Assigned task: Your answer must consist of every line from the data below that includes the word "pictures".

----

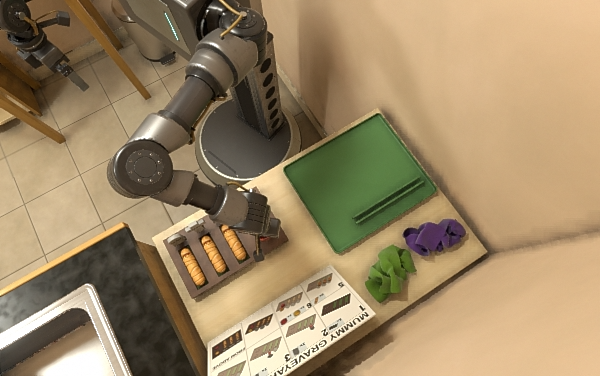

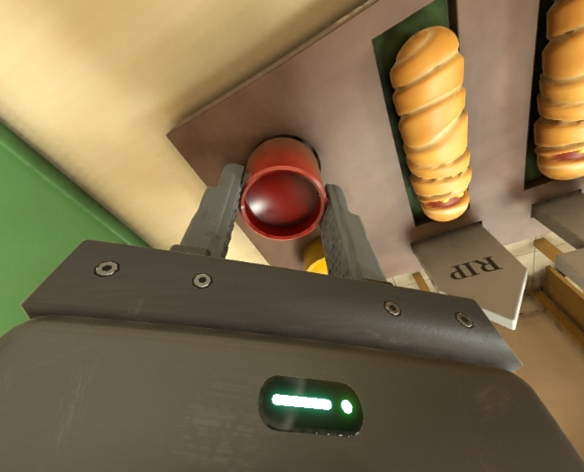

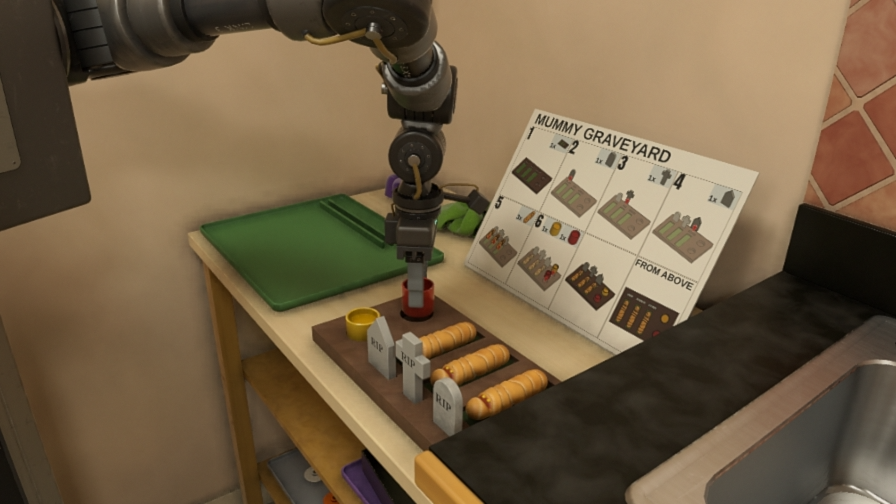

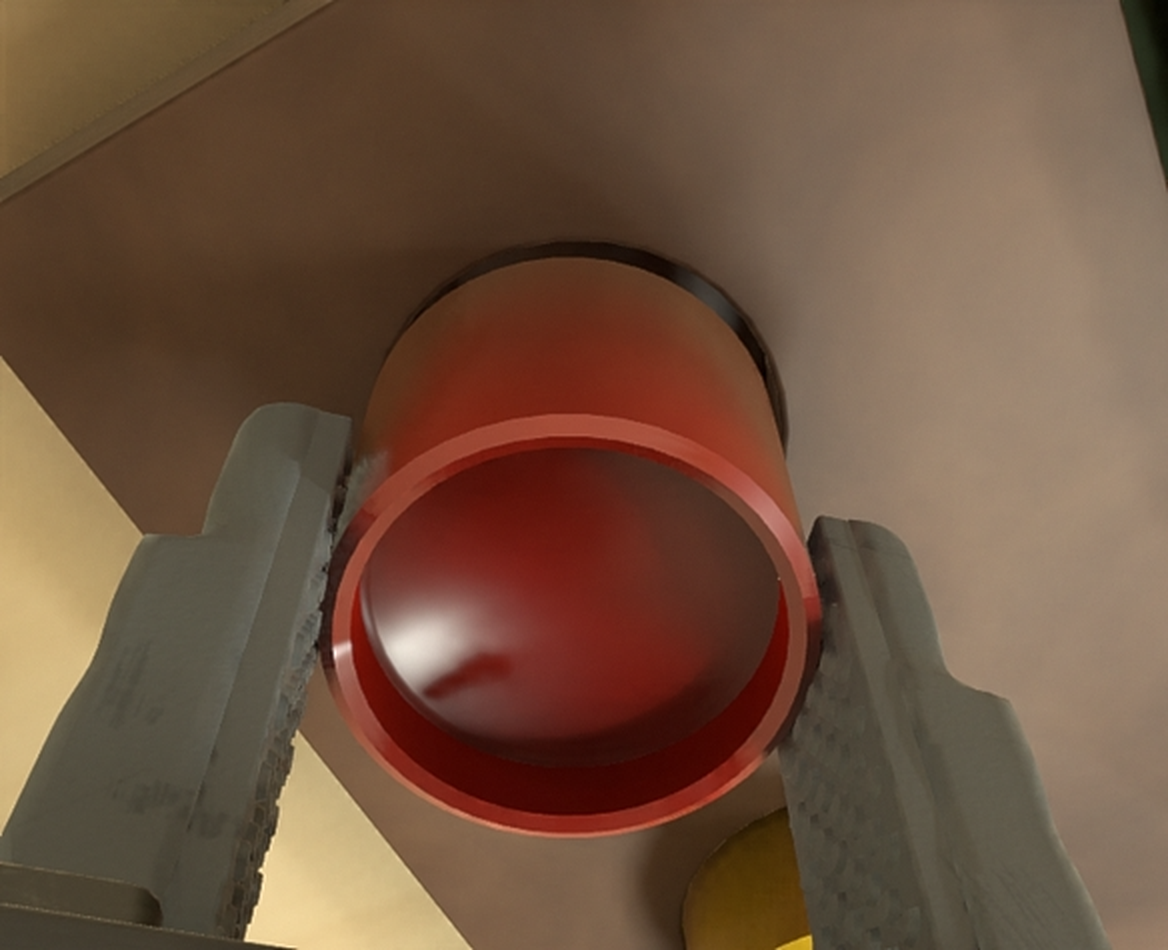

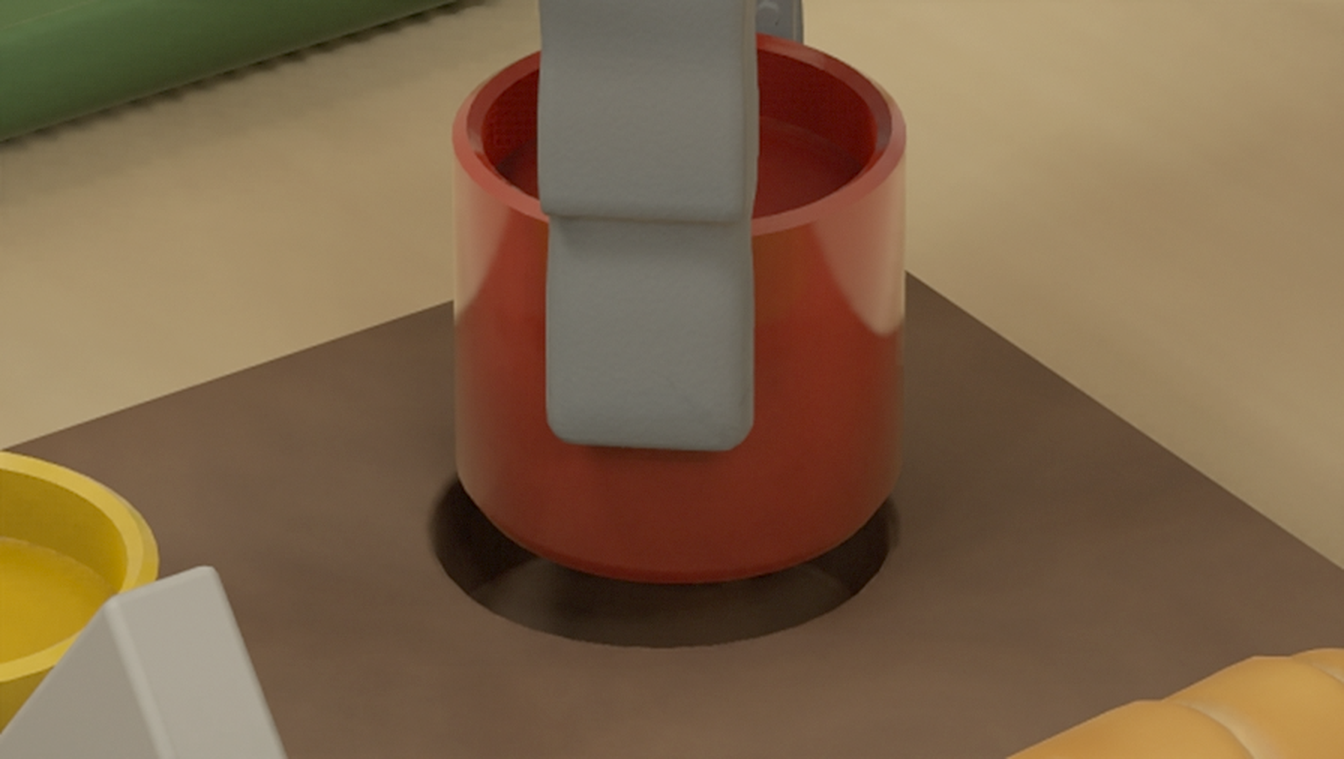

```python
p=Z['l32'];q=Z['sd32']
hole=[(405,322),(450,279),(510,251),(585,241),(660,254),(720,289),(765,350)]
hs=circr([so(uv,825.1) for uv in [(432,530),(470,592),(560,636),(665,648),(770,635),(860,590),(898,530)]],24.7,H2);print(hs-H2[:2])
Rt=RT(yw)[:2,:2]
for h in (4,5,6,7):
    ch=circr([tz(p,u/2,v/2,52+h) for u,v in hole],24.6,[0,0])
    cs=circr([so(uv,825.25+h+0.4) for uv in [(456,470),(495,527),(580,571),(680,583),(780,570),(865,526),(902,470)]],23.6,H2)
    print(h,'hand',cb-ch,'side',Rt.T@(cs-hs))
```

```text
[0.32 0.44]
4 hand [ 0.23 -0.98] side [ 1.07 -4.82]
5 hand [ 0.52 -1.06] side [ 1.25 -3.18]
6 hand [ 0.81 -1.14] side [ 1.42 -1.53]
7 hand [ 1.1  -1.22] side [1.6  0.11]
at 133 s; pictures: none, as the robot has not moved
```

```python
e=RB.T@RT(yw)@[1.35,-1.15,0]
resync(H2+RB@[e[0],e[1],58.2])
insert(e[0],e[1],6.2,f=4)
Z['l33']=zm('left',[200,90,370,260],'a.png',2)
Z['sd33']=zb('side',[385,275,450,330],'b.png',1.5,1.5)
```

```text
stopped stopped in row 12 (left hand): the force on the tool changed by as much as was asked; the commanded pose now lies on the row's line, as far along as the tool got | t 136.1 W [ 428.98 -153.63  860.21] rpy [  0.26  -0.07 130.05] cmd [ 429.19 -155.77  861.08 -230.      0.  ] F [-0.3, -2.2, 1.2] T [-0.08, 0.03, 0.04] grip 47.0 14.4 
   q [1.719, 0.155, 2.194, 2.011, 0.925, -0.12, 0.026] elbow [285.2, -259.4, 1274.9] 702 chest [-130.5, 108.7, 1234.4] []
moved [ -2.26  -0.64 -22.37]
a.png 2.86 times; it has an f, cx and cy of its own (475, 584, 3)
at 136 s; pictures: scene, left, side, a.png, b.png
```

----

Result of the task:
at 133 s; pictures: none, as the robot has not moved
at 136 s; pictures: scene, left, side, a.png, b.png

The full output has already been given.